- Born: 19 September 1961 (age 64) Fukuoka, Japan
- Other names: Katsu Aki
- Occupation: Manga artist
- Known for: Futari Ecchi

= Katsu Aki =

Japanese manga artist

Katsuaki Nakamura (中村 克明, Nakamura Katsuaki), pen name Katsu Aki (克・亜樹), is a Japanese manga artist best known for his works The Vision of Escaflowne, Futari Ecchi, and Psychic Academy. Mine Yoshizaki is one of Aki's former assistants.

==List of works==
===Manga creations===
The following is a list of Katsu Aki's works, both major and minor, since his debut:
- Happy Chokuzen (はっぴぃ直前, Happī Chokuzen)
- Hoshikuzu Paradise (星くずパラダイス, Hoshikuzu Paradaisu)
  - After his mother died, high school student Hiroshi Houjou's long lost father suddenly reappears, with two new family members: a new mother who's also a famous actress, and her daughter, the popular and beautiful idol singer Rina Yuuki. Adapted to OAV
- Chouryuu Senki Sauros Knight (超龍戦記ザウロスナイト, Chōryū Senki Zaurosu Naito)
- This is Eden (こちらはエデン, Kochira wa Eden)
- Dynamite Peach (ダイナマイトピーチ, Dainamaito Pīchi)
- Angel Hard (エンジェル・ハード, Enjeru Hādo)
- The Vision of Escaflowne (天空のエスカフローネ, Tenkū no Esukafurōne)

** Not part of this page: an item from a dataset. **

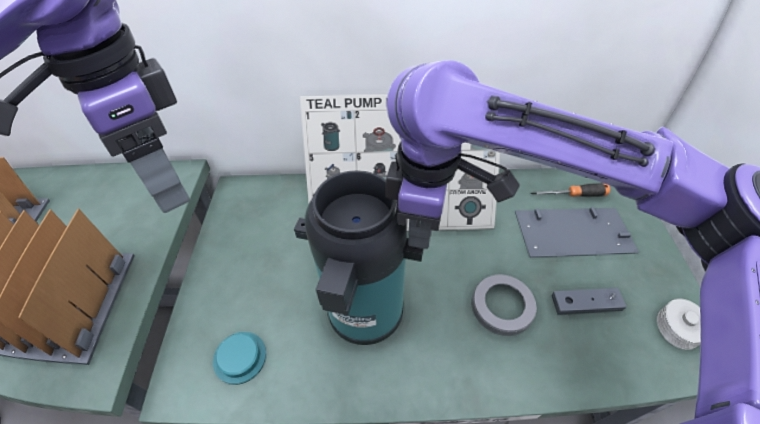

  - Hitomi Hoshino, a 16-year-old high school student with an interest in mysticism, experiences strange dreams at night. A mysterious temple. a tremendous jewel, a shadowy prince... the images trouble her, and a strange incantation keeps echoing in her mind. One day - during a simple fortune telling at school - Hitomi feels a magical pull, and in a shocking moment she is pulled from her body. She wakes up in a strange world where the Earth hangs in the sky and a headstrong prince asks her to power his god, the deity Escaflowne. Loosely based on the TV series.
- Futari Ecchi (ふたりエッチ)
  - Makoto and Yura are two 25-year-old virgins who get married. We follow the comedic adventures and mishaps of their attempts at learning how to have sex as influenced by each other, other peoples' experiences, and the media. Adapted to OAV
- Aya
  - After his fiancée, Aya, dies in a car accident, Keisuke meets her 3 sisters, who not only look exactly like Aya but are all named Aya as well.
- Psychic Academy (サイキックアカデミー煌羅万象, Saikikku Akademī Ōra Banshō)

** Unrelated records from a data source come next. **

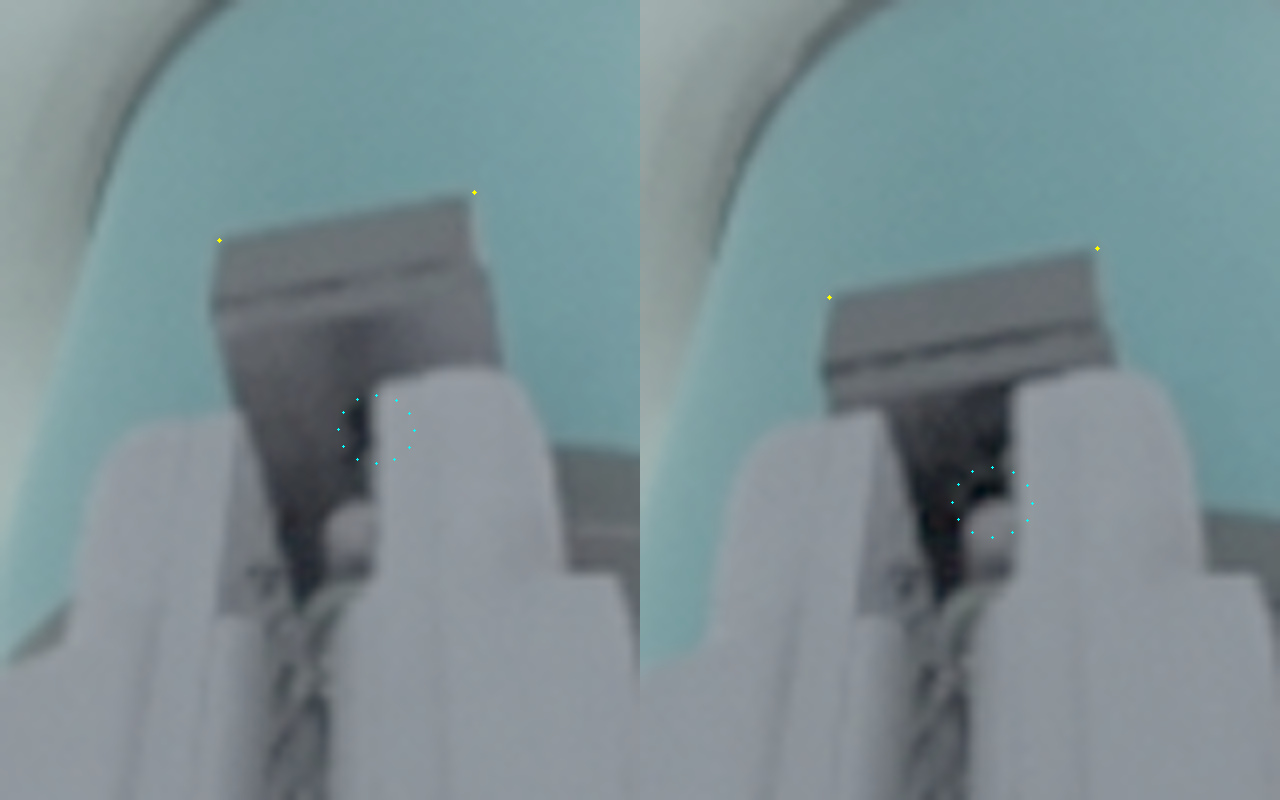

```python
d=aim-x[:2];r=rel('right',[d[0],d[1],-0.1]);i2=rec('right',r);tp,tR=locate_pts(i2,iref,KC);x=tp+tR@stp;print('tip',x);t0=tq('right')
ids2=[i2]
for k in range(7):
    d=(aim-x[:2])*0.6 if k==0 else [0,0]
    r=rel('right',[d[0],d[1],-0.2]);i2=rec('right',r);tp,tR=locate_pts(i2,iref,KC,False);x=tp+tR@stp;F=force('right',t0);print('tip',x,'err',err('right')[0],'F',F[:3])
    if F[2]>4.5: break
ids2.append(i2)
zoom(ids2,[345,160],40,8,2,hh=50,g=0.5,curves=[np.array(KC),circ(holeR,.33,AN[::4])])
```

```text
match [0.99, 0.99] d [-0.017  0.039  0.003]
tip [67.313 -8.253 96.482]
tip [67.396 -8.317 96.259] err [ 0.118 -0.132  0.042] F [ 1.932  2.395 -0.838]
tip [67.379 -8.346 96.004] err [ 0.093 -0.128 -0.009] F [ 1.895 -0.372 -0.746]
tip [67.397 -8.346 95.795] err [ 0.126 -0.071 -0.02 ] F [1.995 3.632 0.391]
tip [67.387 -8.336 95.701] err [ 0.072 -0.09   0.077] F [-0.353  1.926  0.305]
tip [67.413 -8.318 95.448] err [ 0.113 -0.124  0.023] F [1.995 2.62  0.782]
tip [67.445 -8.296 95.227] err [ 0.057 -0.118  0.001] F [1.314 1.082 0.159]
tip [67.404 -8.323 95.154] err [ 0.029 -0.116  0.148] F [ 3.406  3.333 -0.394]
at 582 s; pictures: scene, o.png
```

  - The Psychic Academy is a school for students who have "aura ability." These people can use certain elements (i.e. fire, water, earth) depending on their aura. Shiomi Ai is a new student, unsure of his ability, which has yet to reveal itself. He hopes to reunite with his childhood friend/crush Orina but once there, he meets Mew, a powerful aura user who doesn't like to talk. "Psychic Academy" follows Shiomi's relationships between Orina and Mew while he tries to figure out his place in the aura world. Adapted to ONA
- Harem Revolution (ハーレム革命, Hāremu Kakumei)

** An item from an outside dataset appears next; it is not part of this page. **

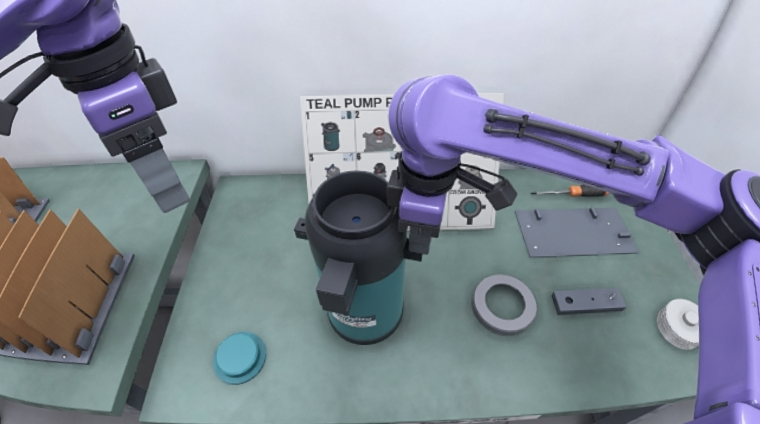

- Love Lucky (ラブ♡らっきぃ, Rabu Rakkī)
  - Futa Kinashi is a single, average salaryman who has always had terrible luck with women. After being set up and cheated by two girls, he looks for help from a marriage arrangement agency. At a party held by the agency, he meets a strange girl wearing sunglasses and a mask asking him for a date. Accepting her explanation that she's painfully shy, Fuuta decides to go through with the date as planned. Slowly he finds himself falling for this mystery girl's sweet and shy demeanor, despite the fact that she insists on wearing a different disguise each time they meet. Ultimately deciding that her looks don't matter, the two of them get married. On their first night together, she finally removes her mask and reveals her true identity: Kirari, a beautiful and famous pop idol (and Futa is her biggest fan), who has a secret wish: to get married with a man who doesn't love her beauty, money, or fame—but her true self (which is why she hid her face). Unfortunately, there is a catch: the marriage must be kept secret from the world for one full year in order for Kirari's record company to accept it... and if anyone discovers their relationship before then, they will be forced to get a divorce. Fuuta decides that no price is too high to pay for true love, and so the newlyweds swear that they will do whatever it takes to stay together.